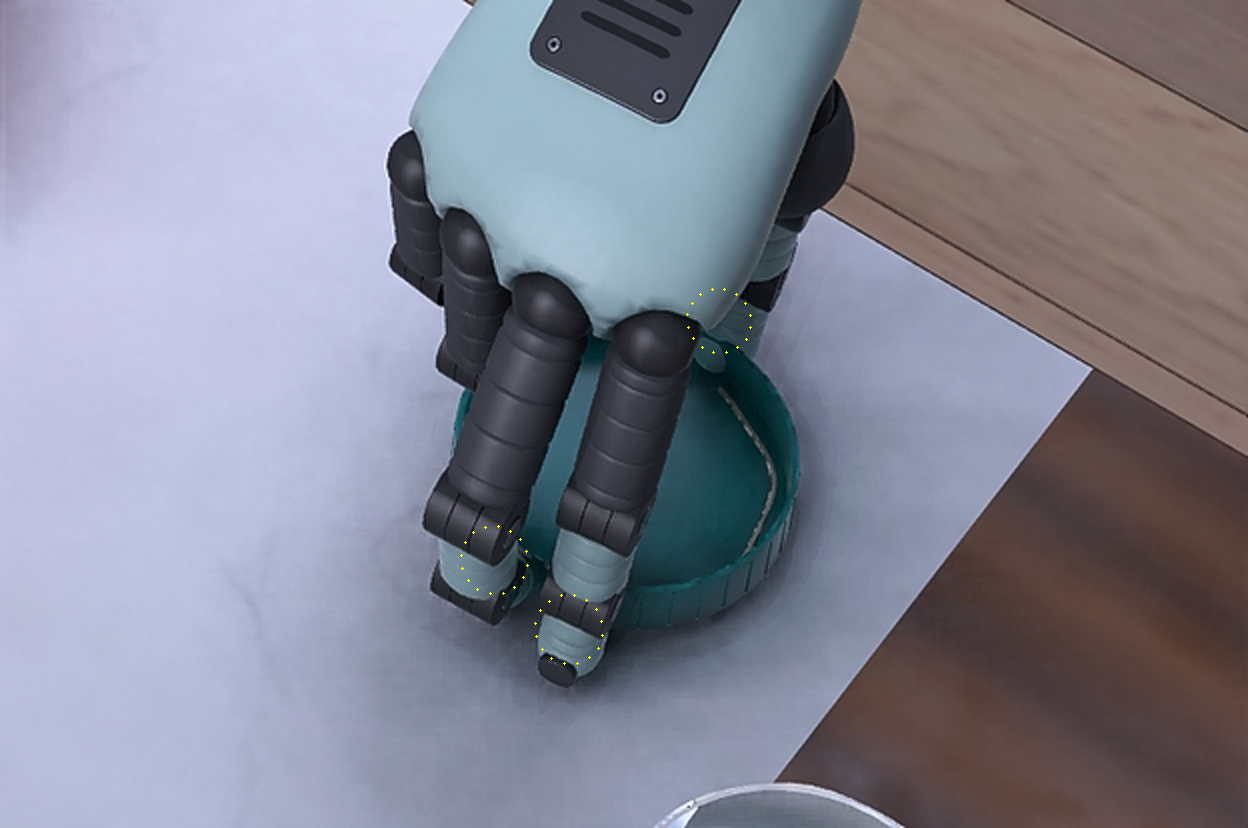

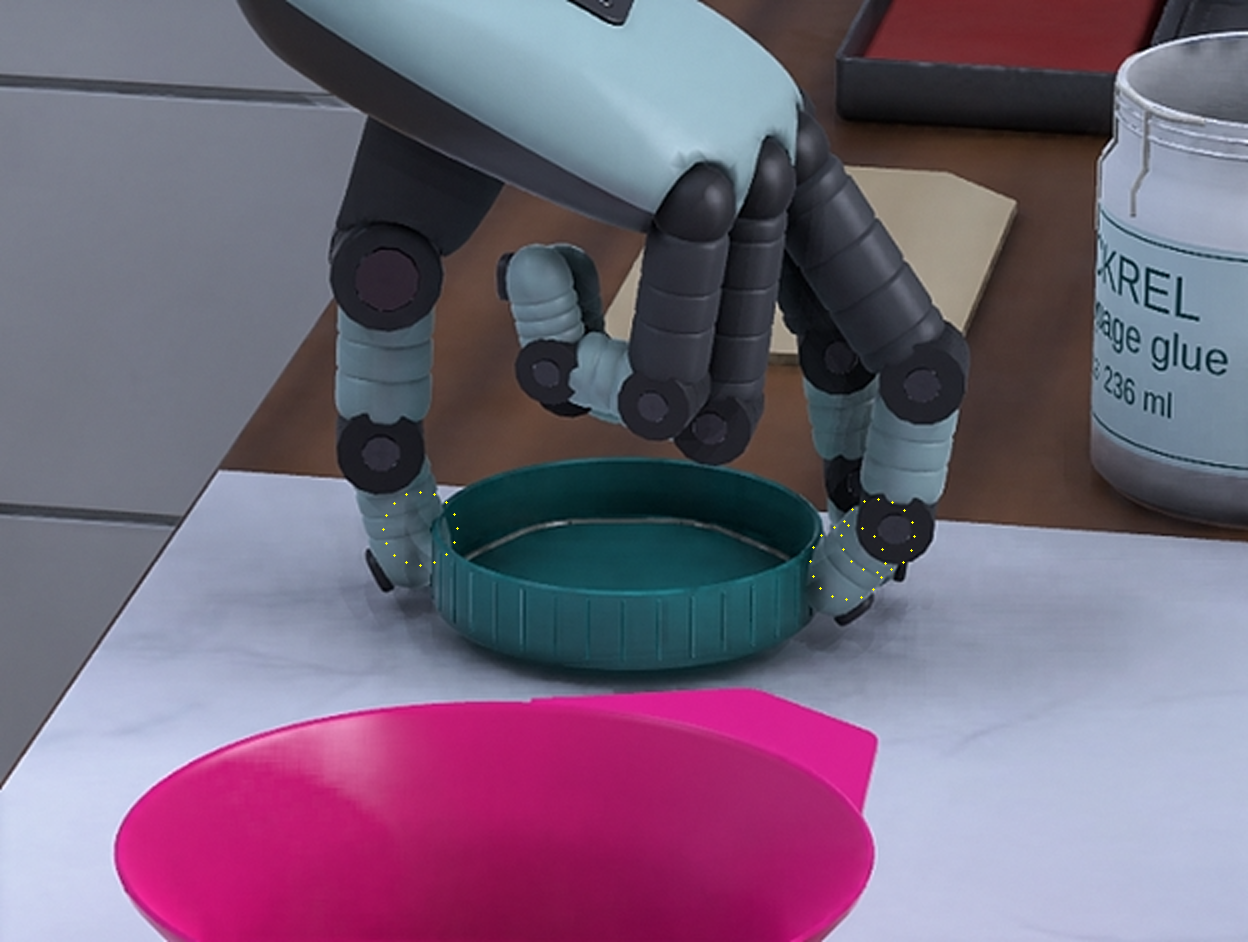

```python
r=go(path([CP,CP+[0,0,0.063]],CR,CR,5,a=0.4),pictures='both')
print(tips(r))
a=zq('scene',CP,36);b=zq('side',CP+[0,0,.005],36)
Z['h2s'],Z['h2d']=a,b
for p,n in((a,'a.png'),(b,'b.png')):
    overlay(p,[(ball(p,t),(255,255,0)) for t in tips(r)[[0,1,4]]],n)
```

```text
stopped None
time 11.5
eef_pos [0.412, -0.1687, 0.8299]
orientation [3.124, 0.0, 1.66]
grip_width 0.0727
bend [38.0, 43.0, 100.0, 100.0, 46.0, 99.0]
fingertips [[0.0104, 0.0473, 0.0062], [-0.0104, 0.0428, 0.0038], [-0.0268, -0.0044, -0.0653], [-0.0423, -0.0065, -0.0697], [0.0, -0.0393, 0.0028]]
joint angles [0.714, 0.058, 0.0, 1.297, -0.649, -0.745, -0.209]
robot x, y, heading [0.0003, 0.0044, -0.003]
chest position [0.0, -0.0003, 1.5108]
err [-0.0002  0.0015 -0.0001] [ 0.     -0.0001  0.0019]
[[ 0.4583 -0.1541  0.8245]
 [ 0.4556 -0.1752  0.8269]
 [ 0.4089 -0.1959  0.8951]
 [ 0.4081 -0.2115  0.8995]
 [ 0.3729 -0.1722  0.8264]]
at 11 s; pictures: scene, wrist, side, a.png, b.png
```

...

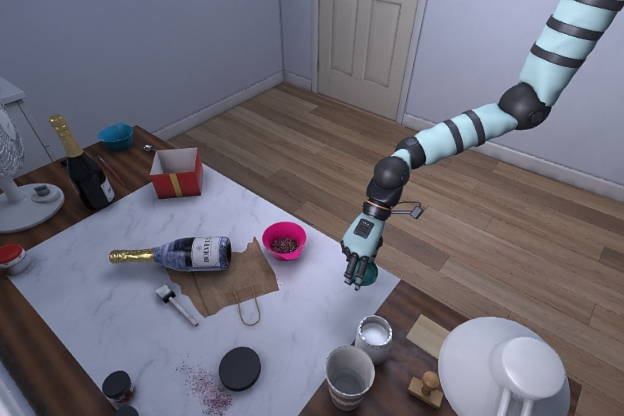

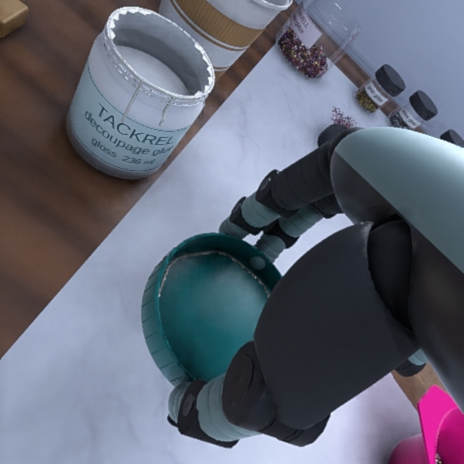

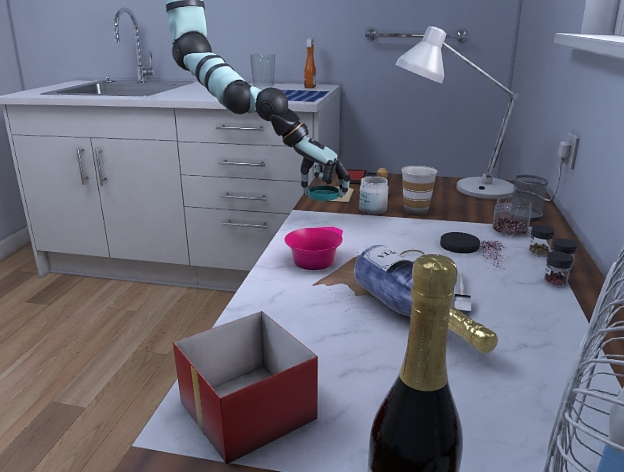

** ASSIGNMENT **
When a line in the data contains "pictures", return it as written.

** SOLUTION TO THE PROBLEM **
r=go(path([CP,CP+[0,0,0.063]],CR,CR,5,a=0.4),pictures='both')
at 11 s; pictures: scene, wrist, side, a.png, b.png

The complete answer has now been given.